長崎ヴェルカの6連勝を支える新戦力、スタンリー・ジョンソン「試合に来た皆さんの記憶に残るプレーを見せていきたい」

「試合中にアップダウンがあるので、より安定したプレーを見せたいです」
10月19日、長崎ヴェルカはアウェーでサンロッカーズ渋谷を相手に持ち味の爆発力あるオフェンスで得点を量産し、92-69で快勝した。
長崎は立ち上がりから攻守の素早い切り替えによるアップテンポな展開に持ち込み、第1クォーターで29得点と先制パンチに成功する。第2クォーターに入るとSR渋谷の力強いペイントアタックやオフェンスリバウンドに苦戦し、点差を詰められてしまう。だが、守備で踏ん張り悪い流れを切ると、イ ヒョンジュンがゴール下へのカットインを効果的に決めるなど終盤で猛攻を仕掛け、リードを2桁に広げてハーフタイムを迎える。
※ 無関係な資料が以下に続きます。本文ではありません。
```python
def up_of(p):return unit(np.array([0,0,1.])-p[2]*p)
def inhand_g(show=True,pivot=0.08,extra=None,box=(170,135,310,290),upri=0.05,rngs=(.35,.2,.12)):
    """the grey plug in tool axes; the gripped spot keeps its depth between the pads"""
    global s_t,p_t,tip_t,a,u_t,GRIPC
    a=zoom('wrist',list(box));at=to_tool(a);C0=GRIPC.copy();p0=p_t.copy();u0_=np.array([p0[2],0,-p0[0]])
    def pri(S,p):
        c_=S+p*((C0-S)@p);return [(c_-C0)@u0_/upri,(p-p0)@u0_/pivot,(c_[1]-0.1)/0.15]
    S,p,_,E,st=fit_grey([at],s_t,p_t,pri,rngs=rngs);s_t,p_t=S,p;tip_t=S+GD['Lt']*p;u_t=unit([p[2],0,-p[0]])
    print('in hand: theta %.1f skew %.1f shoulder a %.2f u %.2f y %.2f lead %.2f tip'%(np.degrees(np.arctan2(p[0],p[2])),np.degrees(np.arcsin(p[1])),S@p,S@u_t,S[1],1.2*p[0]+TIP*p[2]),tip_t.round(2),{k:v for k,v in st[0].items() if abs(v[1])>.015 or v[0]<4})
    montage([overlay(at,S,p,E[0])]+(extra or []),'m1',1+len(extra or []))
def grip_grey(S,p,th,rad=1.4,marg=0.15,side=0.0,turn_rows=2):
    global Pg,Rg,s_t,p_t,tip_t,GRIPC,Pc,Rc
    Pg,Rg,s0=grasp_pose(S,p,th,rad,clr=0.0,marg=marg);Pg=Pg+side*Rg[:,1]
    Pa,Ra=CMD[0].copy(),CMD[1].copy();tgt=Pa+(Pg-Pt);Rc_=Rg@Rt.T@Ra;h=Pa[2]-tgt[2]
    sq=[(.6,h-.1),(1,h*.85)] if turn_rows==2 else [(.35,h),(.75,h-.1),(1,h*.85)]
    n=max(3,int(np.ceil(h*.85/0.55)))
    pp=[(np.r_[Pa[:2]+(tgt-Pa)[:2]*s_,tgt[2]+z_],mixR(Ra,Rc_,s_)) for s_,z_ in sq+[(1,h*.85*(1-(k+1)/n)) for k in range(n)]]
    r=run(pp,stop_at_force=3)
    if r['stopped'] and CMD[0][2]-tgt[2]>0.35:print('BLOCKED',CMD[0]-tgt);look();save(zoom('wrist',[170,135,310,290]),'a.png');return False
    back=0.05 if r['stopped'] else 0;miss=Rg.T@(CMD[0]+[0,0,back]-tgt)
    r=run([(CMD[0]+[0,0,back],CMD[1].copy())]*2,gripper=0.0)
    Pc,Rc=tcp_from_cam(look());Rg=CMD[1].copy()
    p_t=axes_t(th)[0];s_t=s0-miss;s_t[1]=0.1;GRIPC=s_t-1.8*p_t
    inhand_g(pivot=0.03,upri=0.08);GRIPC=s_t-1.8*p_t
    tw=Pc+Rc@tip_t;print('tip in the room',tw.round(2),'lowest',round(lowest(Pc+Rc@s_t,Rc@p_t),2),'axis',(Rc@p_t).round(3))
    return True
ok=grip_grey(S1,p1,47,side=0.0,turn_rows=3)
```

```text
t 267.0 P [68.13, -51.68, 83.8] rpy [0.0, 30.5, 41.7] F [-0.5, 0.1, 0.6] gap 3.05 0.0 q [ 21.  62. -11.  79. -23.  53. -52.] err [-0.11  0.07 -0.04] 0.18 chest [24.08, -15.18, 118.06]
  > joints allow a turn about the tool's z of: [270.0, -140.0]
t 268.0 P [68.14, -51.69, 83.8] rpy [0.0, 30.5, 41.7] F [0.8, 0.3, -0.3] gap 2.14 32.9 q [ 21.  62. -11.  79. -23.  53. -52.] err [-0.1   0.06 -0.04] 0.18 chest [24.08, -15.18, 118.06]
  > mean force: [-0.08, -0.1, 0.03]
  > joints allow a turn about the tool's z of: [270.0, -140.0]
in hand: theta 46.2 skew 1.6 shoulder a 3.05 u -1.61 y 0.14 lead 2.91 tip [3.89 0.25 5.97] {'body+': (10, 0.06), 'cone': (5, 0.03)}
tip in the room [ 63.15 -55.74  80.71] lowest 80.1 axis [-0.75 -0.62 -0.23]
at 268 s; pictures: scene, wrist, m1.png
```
第3クォーターの立ち上がり、長崎は前から激しいプレッシャーを仕掛けることでSR渋谷のミスを誘発。そこからイージーシュートでの得点に繋げるなど、主導権をしっかりとキープする。最後までプレー強度で上回り、セーフティーリードを保ったまま逃げ切った。
これで長崎は開幕戦を落とした後、破竹の6連勝となっている。今オフ、長崎は積極的な補強を断行し、主力の半数が入れ替わった。新しく加わったメンバーがそれぞれの持ち味をしっかりと発揮しつつ、チームとしてオフェンスを上手く展開するのは本来、時間がかかるもの。しかし、長崎は韓国代表のエースであるヒョンジュン、元NBAドラフト8位指名のスタンリー・ジョンソン、熊谷航にアキル・ミッチェルなど新戦力が開幕からしっかりとフィットしている。
長崎のモーディ・マオールヘッドコーチは、早くも見事な連携が生まれている理由をこう語る。「彼らは素晴らしいバスケットボール選手としてだけでなく、良い人柄の持ち主です。みんな何よりも勝つことにこだわっていて、そのために全員の力が必要であることをわかっている。チーム全体にこの共通認識が浸透しているからこそ、早い段階からケミストリーが作られていると思います」。
新戦力の中でも一際大きなインパクトを与えているのがジョンソンだ。ここまで出場した6試合全てベンチスタートながら平均25.57分の出場で、リーグトップの23.3得点、5.5リバウンド、2.3アシストを記録。10月15日のシーホース三河戦では24.35分の出場で37得点など、波に乗った時の爆発力はリーグ随一であり、今回の試合でも後半だけで20得点を挙げ、結果としてゲームハイの25得点を稼いでいる。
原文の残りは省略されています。